Фома вспомнил, как недавно стоял в гастрономе. Очередь была небольшая, но вдруг один огромный и крепко выпивший прямо от кассы — поперек очереди — полез к прилавку. «Ты куда? Не стоял. Эй, друг!» — вяло запротестовали мужики. Продавщица оказалась энергичнее: «У, морду наел, здоровый, а без очереди прешь!» — «Потому, тетка, и пру, что здоровый», — подтвердил огромный, протягивая чек. На очередь он даже не взглянул, ее попросту не существовало. Так и Фомы не существовало для Бори.
— Где окопались? — спросил он.
— На четвертом, в аудитории.
Боря пошел вперед. Фома, как верный оруженосец, следом. Борю хлопали по плечу, с ним подобострастно раскланивались, девушки налетали с игривыми поцелуями. «Дура! Нашла топор под лавкой!» — подумал про Антонову Фома.

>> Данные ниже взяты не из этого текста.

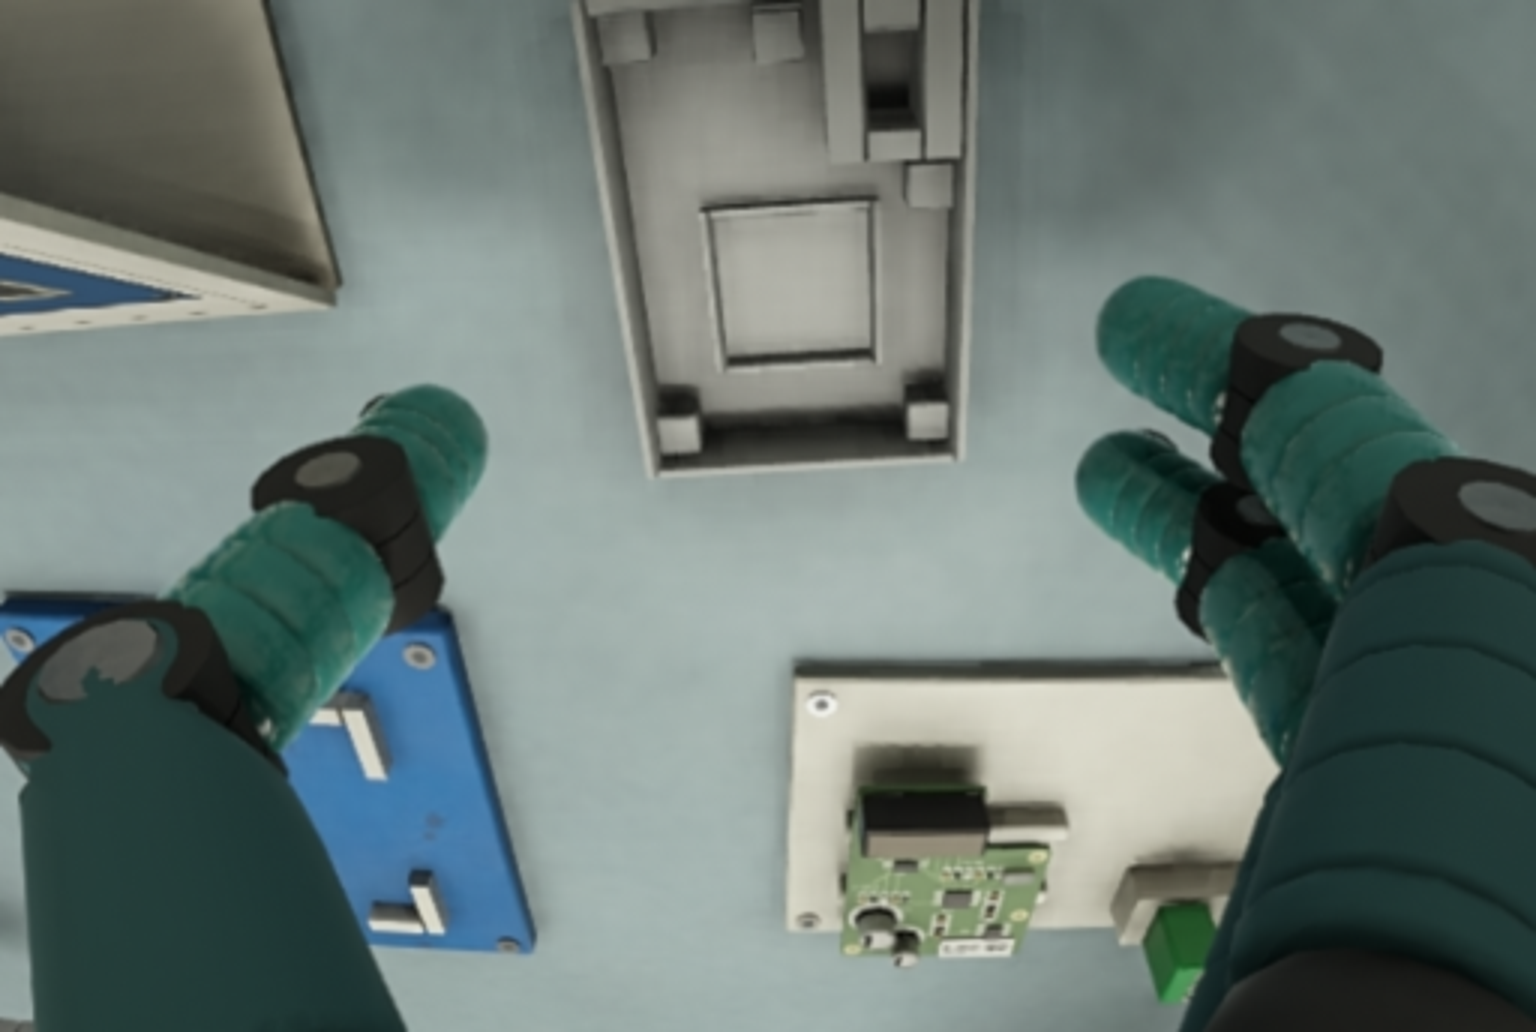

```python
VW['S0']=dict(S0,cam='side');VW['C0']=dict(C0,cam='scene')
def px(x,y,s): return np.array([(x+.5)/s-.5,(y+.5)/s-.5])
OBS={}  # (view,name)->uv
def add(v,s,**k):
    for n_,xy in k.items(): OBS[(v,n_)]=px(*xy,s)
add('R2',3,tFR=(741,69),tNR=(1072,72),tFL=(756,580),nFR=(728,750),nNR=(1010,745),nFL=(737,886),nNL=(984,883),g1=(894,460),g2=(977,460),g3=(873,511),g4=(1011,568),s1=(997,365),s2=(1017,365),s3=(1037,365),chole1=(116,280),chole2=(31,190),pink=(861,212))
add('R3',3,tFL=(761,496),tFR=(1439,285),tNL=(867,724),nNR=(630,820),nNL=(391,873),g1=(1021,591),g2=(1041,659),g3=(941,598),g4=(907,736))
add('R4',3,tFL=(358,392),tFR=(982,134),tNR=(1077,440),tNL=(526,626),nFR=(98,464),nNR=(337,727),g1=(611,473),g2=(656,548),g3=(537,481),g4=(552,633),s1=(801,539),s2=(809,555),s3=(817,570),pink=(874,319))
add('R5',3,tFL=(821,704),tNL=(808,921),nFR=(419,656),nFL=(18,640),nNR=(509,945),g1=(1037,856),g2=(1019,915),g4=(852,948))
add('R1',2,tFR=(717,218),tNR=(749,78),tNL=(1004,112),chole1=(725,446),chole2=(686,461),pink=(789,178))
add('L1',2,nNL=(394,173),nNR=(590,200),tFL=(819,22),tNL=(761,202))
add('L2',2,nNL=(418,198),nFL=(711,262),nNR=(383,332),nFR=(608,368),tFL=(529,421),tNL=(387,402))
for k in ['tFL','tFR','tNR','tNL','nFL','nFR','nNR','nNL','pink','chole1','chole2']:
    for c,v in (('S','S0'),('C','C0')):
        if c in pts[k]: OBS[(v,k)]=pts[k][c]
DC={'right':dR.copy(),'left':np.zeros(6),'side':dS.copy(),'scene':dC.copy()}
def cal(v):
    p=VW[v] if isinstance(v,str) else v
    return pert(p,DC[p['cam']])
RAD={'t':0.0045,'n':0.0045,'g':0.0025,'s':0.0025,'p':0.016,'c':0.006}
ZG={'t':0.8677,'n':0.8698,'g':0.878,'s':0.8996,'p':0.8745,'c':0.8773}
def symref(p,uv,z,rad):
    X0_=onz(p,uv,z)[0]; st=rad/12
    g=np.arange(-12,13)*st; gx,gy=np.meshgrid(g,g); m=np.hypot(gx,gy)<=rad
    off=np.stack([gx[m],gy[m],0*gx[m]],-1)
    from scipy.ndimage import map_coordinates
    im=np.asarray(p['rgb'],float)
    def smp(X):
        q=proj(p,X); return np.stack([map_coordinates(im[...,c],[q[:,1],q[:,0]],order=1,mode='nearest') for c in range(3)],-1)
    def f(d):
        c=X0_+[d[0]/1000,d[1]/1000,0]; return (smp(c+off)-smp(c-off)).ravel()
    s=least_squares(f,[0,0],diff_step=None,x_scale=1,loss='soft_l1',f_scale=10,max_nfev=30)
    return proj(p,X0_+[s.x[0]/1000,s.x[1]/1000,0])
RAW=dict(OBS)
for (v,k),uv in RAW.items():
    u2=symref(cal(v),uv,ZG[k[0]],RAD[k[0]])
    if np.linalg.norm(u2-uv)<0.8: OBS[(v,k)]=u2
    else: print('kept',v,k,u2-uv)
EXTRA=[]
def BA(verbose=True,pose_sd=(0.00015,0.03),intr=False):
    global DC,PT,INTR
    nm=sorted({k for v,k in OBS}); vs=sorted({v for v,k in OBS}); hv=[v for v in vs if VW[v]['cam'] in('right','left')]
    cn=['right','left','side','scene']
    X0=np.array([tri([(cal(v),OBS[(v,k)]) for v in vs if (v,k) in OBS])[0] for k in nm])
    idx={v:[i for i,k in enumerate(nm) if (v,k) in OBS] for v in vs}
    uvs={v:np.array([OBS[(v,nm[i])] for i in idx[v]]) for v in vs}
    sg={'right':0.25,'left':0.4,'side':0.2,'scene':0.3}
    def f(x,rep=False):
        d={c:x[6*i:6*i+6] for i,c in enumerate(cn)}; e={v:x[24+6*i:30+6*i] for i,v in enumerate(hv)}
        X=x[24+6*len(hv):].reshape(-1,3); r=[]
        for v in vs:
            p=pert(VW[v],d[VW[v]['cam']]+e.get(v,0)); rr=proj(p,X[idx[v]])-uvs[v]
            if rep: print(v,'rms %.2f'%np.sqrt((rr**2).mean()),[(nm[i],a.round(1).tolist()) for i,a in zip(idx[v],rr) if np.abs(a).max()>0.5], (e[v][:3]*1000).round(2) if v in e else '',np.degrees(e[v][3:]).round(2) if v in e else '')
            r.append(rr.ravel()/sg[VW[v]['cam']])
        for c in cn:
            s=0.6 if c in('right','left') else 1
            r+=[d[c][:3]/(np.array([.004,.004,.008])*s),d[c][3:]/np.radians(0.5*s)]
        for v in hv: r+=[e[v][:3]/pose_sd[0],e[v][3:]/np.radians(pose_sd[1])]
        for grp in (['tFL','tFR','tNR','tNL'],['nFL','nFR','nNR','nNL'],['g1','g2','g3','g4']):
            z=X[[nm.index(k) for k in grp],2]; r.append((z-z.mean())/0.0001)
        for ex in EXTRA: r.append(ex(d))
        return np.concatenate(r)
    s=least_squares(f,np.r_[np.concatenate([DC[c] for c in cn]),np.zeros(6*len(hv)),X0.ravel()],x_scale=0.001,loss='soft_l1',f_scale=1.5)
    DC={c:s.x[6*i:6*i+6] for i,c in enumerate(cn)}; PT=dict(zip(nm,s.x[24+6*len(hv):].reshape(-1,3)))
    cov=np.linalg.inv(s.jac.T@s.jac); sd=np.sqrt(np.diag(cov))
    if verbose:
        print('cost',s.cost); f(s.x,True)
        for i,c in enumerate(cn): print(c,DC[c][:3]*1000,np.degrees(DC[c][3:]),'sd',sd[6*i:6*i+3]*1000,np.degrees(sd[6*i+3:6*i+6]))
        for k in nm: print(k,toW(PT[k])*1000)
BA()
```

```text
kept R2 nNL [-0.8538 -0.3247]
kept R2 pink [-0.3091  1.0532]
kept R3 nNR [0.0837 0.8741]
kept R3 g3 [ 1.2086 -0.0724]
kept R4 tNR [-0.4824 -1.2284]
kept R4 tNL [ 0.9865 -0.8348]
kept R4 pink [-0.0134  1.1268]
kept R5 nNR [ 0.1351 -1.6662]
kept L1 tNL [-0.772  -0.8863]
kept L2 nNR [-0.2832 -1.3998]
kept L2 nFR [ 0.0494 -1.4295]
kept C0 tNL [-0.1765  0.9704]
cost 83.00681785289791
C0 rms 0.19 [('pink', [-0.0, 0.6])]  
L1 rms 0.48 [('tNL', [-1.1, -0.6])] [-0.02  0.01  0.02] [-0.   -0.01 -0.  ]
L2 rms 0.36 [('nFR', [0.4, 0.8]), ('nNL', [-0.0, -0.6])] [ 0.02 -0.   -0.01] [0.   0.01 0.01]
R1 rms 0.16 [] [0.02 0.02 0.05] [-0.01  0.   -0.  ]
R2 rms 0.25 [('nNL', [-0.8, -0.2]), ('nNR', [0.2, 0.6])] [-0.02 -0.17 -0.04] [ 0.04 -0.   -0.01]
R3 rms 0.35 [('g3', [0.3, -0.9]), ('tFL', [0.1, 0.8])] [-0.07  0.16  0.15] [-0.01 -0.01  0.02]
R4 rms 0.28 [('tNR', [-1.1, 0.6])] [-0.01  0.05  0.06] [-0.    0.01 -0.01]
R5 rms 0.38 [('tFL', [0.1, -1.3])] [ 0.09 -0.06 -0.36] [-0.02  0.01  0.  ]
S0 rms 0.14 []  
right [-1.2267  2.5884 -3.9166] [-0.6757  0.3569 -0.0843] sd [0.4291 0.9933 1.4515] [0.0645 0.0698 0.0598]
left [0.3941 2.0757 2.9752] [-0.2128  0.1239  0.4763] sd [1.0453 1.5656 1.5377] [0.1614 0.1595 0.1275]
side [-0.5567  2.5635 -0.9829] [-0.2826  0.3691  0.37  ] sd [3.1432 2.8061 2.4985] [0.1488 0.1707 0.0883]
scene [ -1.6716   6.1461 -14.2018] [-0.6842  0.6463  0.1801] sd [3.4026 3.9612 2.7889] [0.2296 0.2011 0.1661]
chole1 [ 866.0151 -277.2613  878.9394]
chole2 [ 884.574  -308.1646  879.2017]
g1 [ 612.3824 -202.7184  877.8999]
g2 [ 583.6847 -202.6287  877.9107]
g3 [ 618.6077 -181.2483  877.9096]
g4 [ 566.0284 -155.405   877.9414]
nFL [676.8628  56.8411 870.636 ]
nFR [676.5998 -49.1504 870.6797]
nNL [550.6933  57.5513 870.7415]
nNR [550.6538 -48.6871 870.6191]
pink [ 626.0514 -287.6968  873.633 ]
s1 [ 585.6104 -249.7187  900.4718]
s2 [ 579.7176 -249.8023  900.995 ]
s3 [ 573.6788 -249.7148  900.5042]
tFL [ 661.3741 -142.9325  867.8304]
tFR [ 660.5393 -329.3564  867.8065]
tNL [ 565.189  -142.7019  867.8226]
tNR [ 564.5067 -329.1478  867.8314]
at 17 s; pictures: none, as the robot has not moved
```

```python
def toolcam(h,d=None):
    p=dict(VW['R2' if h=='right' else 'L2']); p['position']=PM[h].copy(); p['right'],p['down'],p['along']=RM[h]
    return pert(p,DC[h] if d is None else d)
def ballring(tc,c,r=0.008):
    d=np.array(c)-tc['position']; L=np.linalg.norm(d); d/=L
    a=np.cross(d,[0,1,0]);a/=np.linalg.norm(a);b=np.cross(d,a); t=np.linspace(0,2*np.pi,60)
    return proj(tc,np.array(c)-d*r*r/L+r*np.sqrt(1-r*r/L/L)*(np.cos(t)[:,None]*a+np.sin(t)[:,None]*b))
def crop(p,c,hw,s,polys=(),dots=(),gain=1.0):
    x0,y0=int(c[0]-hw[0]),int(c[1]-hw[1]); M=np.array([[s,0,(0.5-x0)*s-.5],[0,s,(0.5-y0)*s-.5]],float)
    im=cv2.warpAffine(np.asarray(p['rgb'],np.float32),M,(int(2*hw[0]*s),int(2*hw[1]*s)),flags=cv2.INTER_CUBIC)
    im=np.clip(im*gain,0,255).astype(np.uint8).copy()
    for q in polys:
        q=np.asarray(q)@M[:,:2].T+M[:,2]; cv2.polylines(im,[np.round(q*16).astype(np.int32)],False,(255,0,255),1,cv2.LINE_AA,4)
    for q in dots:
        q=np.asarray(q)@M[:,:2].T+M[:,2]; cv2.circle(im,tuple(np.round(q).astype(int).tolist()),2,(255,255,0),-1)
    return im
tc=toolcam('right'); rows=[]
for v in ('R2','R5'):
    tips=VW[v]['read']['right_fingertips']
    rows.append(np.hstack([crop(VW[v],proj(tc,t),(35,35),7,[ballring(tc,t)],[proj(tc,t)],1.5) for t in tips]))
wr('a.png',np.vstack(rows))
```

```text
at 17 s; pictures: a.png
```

В коридоре, где Фома налетел коленкой на стул, было по-прежнему пусто.
— Кажется, здесь, — Фома наконец разглядел проклятый стул, впустил Борю в аудиторию.
На доске смутно белела многосложная химическая формула.
— Пусто. Неужели не дождались? — изумился Боря.
— Тут смежные комнаты. Они во второй.
Боря шагнул в смежную. Фома вылетел из аудитории, захлопнул дверь, просунул в ручку ножку стула. Держался стул мертво.
— Эй! — ворвался в соседнюю аудиторию к своим. — Надо сматываться! Дежурные ходят, бежим на другую лестницу!
Когда спускались, из коридора донеслись глухие удары.
— Ага, уже кого-то зажали, — Фома стиснул прохладную ладонь Антоновой, зашептал, как в бреду: — Танечка, пойдем отсюда, а? Ну чего здесь хорошего? Пойдем? Хочешь, весь вечер буду играть тебе на пианино?